I returned my eyes to the television. Richard Bloessing Scaler, though only in his mid fifties, had been a fixture throughout my thirty-six-year life. What the Jackson and Osmond families were to under-age singing talent, the Deep South was to youthful preaching talent. Kids as young as five and six preached at tent revivals, bible in one hand, microphone in the other, exhorting the flock to come to Jesus in sing-songy voices normally associated with whining about being fed vegetables.
Scaler had been a star on the circuit, a chubby little whirlwind who could preen and thump with the best of the bunch. I recall him from taped interviews, staring at the camera with a sincere face, his hair pomaded, dressed in a sky-blue suit, spouting verses of such precision and attribution that interviewers were certain he’d been prompted by his parents. His answer was always the same: “Oh no, sir” – or ma’am, for the young Scaler had the mandatory impeccable Southern manners – “from the first time I opened the Good Book, His words jumped from the pages to my soul.”
Scaler faded from the scene when an adolescent, re-emerging in his mid twenties as the pastor of a rural church in west-central Alabama. Perhaps small congregations weren’t to his liking, for within two years he was building his television empire, his flamboyant style and personality perfect for the camera.
Something in the intervening years had politicized him toward the hectoring style of right-wing politics launched from many Fundamentalist pulpits. The bible was thumped, the finger pointed, the warnings declaimed. Opposing views were mocked. Comedians needed only to crouch and scream to convey Scaler to the audience.
Seeming almost desperate to succeed, he’d created his own religious broadcasting empire – the Kingdom Channel – and within a few years he’d amassed the funds to begin buying up large tracts of land and building Kingdom College.
Alongside hyper-conservative religious views came a bent more toward the Old Testament than the New. Hurricanes, tornadoes and earthquakes were warnings from God, post-industrial plagues of locusts and famine. Though other prominent preachers had jumped on the bandwagon, Scaler had been the first to proclaim Hurricane Katrina’s assault on New Orleans as the retribution of a miffed deity.
“God hath sent his terrible wind and flood to wash away the filthy lifestyle of the Sodomites,” he had intoned to national cameras a day after Katrina had turned the nation’s longest ongoing party into a tragedy. “Praise the name of Jesus who smiteth all his enemies!”

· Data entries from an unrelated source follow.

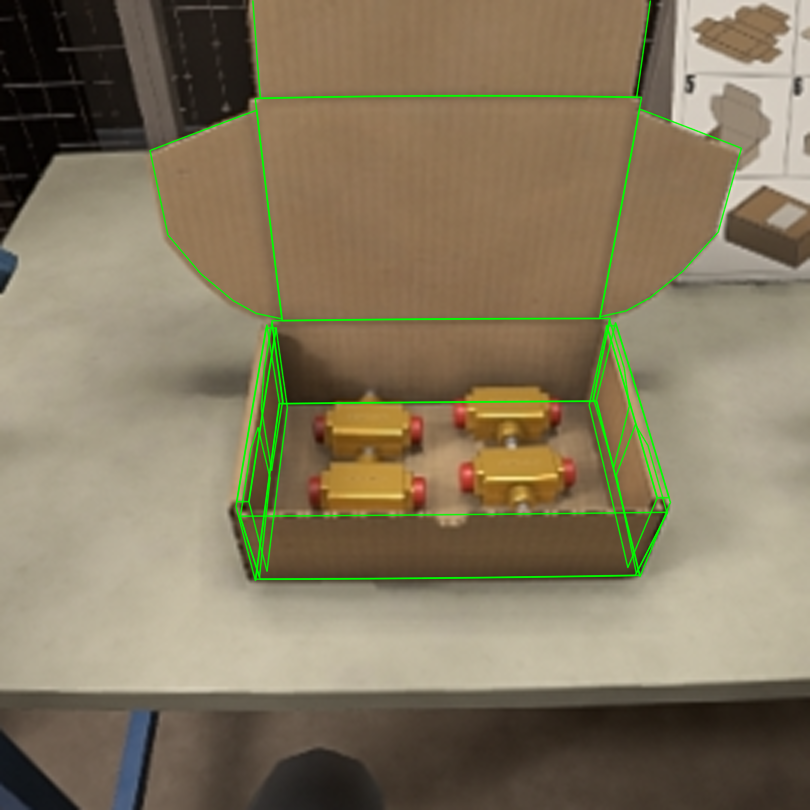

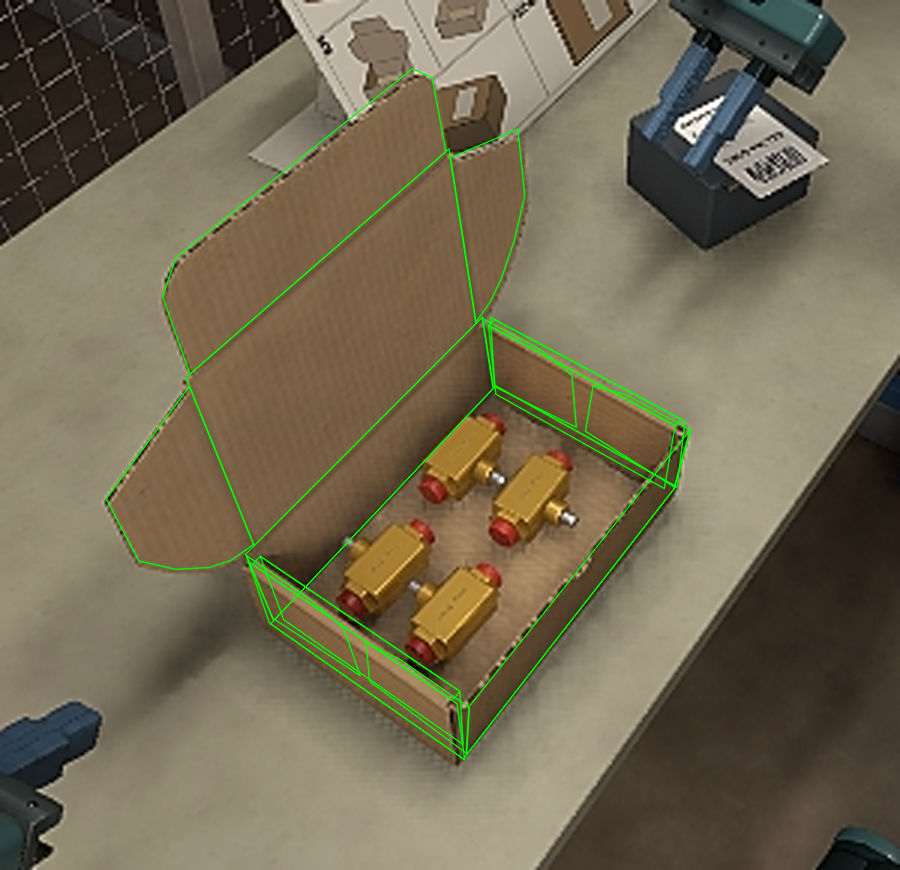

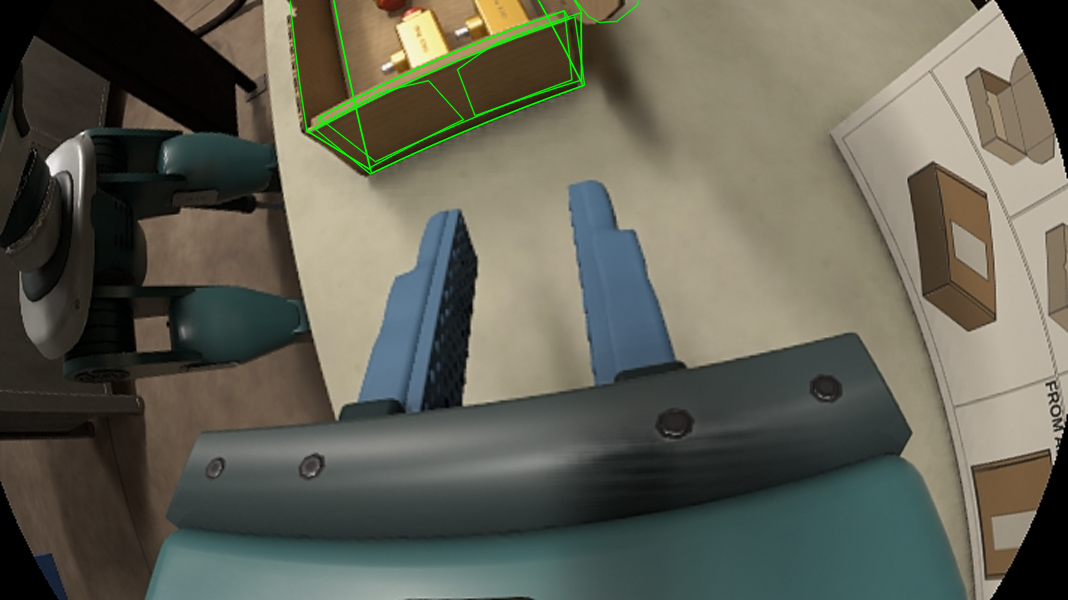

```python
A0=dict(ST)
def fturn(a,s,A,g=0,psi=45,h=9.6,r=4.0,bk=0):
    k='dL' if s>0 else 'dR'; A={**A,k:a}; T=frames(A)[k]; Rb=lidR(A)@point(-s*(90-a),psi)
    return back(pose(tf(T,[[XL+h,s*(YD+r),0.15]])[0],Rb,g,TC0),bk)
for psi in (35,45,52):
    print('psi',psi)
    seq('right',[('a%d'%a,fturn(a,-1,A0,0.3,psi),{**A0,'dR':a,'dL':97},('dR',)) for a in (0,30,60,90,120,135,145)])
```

When a bothersome local reporter pointed out that the two major neighborhoods of the city to be mainly spared – the French Quarter and Garden District – were where most gay New Orleanians resided, while the mostly black Ninth Ward was the hardest hit, Scaler seemed lost for a split-second, then suggested God had used the Ninth Ward to demonstrate what might happen if the gays didn’t repent their sinful ways.
“Are you saying, Reverend Scaler,” the reporter had asked, “that God drowned citizens in the Ninth Ward as a warning flare for the gay population?”
Sensing a problem, Scaler had screwed himself to his full five-foot-eight height and launched a bombastic response, his standard solution to rhetorical difficulties. He jabbed a righteous finger at the reporter. “I’m saying God stirred up the sky and the sea and sent a warning. People should have been smart enough to see it as the hand of the Lord coming and moved from the swath of His cleansing.”